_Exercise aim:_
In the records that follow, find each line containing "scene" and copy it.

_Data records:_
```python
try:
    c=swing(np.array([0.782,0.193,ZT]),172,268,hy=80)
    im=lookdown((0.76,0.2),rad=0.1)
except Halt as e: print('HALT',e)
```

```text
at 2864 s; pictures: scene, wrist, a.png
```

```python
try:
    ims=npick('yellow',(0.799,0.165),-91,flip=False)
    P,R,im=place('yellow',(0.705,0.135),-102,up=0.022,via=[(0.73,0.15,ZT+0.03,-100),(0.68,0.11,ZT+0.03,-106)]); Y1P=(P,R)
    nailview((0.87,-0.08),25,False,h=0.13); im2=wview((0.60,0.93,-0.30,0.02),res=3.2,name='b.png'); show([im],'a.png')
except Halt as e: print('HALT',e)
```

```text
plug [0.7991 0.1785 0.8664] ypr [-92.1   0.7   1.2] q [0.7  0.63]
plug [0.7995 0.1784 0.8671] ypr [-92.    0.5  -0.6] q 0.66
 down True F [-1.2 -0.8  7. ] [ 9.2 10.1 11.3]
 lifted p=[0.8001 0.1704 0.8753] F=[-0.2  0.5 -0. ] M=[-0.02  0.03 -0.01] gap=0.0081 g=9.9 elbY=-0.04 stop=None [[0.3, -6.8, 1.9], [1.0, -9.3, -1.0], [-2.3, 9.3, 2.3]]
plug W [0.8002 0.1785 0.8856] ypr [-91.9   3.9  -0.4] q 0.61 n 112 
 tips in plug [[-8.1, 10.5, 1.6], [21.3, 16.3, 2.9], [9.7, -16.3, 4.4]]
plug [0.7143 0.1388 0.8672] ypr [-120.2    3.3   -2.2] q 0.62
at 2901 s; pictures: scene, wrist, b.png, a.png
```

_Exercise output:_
at 2864 s; pictures: scene, wrist, a.png
at 2901 s; pictures: scene, wrist, b.png, a.png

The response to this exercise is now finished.